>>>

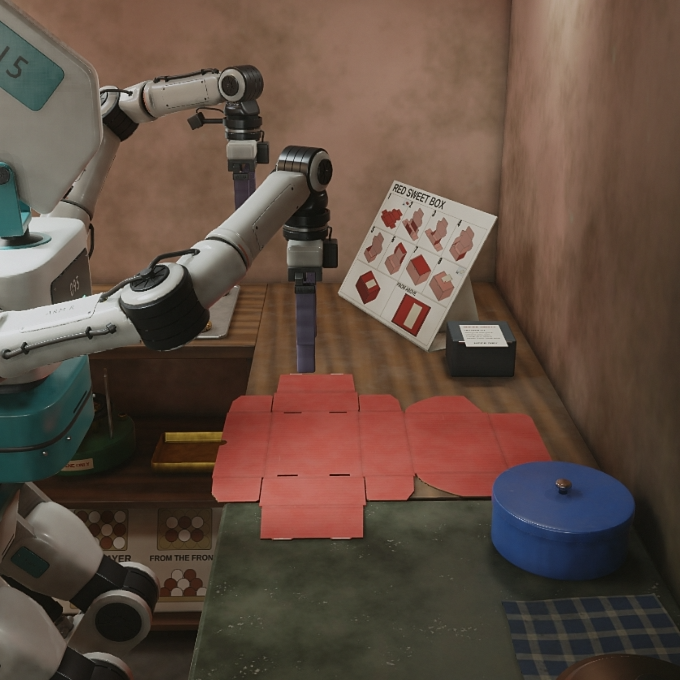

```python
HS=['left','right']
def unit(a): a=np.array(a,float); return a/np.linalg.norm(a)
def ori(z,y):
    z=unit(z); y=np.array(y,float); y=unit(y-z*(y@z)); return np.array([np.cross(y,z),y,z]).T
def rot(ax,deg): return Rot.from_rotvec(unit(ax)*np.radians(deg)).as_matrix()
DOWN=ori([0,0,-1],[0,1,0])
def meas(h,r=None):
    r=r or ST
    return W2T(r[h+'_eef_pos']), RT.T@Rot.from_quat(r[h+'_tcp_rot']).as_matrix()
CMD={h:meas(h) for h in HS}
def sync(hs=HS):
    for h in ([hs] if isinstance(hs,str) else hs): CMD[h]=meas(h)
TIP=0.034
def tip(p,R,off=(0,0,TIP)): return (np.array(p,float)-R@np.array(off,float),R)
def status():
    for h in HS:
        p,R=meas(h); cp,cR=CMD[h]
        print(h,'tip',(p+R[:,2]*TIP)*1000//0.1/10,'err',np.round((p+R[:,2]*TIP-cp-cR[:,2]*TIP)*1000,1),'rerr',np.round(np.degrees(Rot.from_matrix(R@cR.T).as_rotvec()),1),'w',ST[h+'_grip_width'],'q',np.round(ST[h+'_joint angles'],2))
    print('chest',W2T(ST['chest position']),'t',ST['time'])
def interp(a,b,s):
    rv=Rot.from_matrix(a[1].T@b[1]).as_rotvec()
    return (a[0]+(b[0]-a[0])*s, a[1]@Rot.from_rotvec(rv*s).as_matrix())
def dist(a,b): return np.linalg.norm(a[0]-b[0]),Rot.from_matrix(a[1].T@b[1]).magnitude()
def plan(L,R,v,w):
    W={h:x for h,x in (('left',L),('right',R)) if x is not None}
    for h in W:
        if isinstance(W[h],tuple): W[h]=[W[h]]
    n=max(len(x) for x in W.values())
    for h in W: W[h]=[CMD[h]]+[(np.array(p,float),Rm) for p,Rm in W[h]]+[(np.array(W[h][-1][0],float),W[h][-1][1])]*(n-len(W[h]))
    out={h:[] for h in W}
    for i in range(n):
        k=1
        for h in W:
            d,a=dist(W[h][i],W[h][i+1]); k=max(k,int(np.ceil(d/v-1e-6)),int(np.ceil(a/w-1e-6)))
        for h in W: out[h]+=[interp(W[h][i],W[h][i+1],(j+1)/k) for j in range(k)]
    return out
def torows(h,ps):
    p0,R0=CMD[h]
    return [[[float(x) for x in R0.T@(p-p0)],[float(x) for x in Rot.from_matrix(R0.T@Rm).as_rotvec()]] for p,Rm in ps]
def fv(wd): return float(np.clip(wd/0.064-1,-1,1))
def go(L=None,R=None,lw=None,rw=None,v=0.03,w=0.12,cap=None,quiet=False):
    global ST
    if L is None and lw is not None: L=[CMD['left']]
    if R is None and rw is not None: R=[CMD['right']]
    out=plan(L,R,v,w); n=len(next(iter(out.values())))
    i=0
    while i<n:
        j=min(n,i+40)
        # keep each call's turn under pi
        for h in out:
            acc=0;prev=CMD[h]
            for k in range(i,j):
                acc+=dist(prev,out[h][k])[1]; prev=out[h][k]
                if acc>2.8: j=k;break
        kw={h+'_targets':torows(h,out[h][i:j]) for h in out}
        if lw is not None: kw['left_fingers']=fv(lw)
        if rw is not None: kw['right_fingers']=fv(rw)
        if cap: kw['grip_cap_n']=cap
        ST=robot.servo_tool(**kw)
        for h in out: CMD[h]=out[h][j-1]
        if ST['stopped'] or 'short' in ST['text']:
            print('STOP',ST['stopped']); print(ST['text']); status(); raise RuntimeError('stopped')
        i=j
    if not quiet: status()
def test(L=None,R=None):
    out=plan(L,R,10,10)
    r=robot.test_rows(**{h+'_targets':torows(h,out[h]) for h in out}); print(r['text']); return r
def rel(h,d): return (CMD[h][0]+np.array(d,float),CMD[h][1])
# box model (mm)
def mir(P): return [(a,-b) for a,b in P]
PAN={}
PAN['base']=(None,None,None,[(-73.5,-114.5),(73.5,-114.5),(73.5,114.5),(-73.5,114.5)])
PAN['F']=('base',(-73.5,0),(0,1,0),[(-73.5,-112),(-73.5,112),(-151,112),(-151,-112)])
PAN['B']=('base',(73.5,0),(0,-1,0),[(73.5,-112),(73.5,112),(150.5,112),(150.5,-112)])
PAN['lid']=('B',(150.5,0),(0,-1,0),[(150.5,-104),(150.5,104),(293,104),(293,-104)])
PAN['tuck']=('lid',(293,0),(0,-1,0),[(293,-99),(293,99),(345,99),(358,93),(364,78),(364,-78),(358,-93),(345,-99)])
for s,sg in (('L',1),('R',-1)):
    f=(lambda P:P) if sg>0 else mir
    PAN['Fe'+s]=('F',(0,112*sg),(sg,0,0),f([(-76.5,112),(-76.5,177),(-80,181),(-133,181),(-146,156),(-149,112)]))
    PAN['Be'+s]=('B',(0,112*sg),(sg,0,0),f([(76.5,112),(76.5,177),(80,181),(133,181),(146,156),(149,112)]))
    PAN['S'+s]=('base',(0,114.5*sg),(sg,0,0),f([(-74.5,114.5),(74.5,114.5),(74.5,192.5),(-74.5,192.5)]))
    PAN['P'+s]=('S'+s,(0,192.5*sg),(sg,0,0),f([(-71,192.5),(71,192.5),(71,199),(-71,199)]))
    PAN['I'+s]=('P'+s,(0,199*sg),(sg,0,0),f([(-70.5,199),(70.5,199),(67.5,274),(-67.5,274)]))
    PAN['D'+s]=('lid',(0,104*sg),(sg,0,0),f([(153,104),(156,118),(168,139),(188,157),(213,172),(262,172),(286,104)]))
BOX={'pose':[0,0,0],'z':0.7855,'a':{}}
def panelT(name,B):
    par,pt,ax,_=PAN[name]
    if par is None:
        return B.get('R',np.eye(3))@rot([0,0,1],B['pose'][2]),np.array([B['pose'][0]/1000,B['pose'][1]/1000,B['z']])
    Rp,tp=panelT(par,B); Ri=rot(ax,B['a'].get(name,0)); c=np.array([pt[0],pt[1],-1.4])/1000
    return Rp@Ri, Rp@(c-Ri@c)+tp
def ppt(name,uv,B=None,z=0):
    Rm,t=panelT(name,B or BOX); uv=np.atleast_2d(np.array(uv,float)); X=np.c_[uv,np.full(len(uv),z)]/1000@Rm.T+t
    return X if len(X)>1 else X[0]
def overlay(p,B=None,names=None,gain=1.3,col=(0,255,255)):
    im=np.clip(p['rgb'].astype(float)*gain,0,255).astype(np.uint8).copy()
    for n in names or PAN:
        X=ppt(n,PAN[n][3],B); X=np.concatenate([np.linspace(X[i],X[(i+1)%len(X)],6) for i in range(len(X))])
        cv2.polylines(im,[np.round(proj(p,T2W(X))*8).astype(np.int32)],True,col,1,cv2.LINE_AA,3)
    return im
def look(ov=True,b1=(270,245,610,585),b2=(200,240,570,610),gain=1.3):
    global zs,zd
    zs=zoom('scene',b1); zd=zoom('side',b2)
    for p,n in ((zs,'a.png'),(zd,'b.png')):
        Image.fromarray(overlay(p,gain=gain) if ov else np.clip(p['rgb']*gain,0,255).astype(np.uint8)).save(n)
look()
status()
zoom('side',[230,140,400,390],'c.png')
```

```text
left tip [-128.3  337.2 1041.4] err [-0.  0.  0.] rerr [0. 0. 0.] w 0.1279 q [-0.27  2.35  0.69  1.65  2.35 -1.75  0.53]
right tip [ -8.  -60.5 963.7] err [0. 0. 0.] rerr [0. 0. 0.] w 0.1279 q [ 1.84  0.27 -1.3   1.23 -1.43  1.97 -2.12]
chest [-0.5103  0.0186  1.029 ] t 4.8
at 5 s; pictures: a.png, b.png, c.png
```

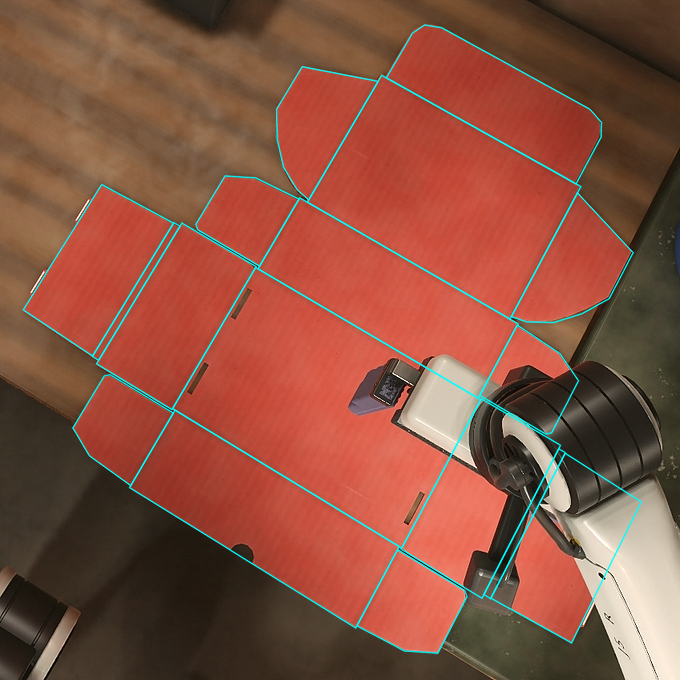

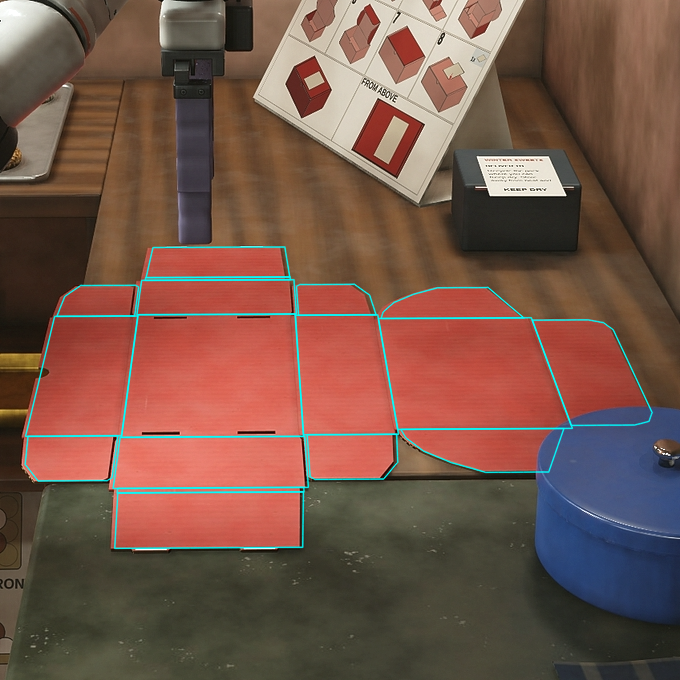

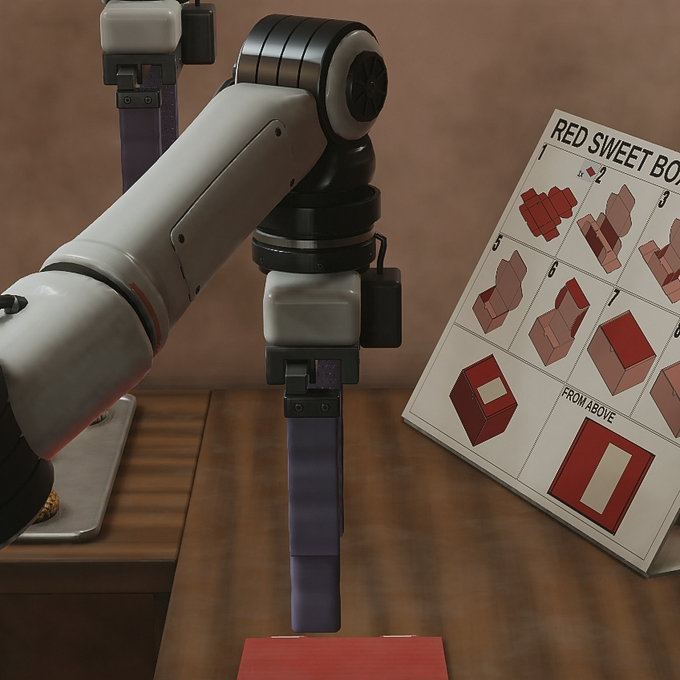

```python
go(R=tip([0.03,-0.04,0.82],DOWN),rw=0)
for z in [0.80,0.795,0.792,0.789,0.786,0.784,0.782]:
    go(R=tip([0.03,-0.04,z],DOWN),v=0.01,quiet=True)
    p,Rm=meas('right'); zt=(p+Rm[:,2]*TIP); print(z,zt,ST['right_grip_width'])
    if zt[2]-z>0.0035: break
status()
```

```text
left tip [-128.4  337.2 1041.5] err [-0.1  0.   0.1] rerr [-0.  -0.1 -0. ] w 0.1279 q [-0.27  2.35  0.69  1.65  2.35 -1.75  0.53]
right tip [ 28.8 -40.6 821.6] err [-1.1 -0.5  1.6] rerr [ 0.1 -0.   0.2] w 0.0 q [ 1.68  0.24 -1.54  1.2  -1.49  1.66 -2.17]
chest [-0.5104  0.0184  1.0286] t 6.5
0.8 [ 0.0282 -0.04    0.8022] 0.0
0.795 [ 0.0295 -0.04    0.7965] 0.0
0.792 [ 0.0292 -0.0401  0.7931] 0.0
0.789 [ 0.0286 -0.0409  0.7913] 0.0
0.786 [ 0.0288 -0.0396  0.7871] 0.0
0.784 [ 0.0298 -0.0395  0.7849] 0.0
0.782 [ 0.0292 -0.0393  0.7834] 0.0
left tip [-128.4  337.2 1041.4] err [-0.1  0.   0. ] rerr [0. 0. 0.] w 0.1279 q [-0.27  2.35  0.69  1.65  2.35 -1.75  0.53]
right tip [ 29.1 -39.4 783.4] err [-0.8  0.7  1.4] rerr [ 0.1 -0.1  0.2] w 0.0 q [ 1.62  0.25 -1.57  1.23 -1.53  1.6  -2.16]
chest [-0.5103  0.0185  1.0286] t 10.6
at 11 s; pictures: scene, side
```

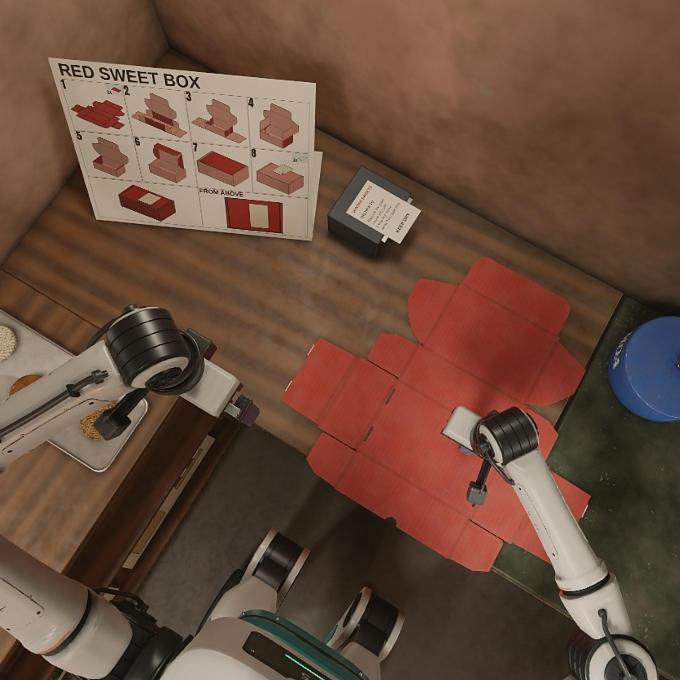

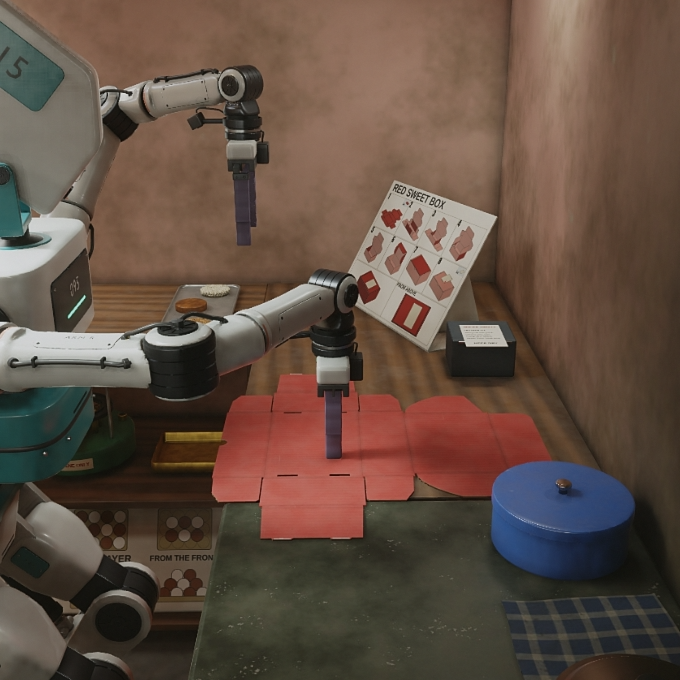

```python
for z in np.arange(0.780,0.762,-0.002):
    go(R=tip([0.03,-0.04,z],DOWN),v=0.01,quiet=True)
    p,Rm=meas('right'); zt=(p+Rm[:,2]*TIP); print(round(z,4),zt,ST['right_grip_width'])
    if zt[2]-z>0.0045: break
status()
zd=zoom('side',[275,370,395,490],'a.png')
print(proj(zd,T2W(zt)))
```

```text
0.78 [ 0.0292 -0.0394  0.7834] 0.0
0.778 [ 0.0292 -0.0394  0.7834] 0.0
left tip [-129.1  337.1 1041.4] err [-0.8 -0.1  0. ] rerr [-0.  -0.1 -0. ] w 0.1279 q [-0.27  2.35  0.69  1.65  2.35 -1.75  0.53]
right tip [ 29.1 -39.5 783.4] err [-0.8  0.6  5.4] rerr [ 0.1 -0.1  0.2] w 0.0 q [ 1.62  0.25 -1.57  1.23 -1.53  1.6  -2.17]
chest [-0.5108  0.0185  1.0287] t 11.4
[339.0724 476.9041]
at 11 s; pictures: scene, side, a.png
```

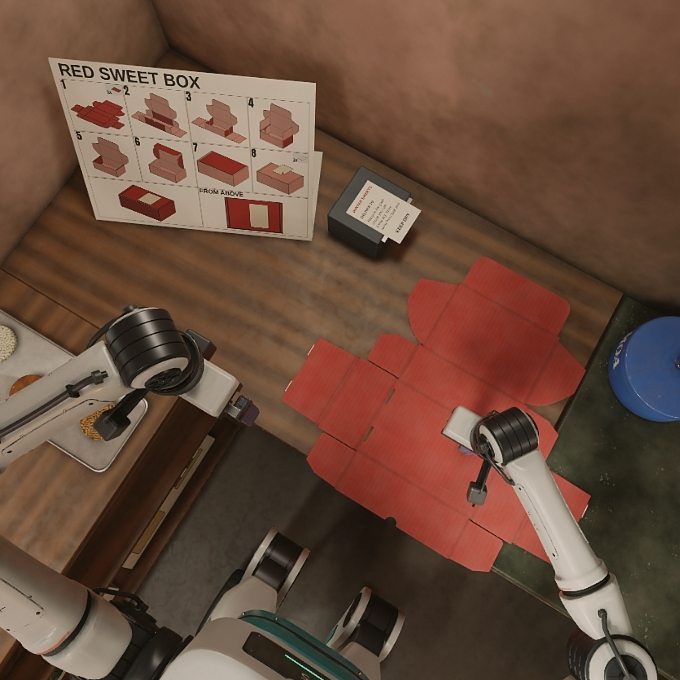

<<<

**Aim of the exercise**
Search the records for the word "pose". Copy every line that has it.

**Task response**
BOX={'pose':[0,0,0],'z':0.7855,'a':{}}
        return B.get('R',np.eye(3))@rot([0,0,1],B['pose'][2]),np.array([B['pose'][0]/1000,B['pose'][1]/1000,B['z']])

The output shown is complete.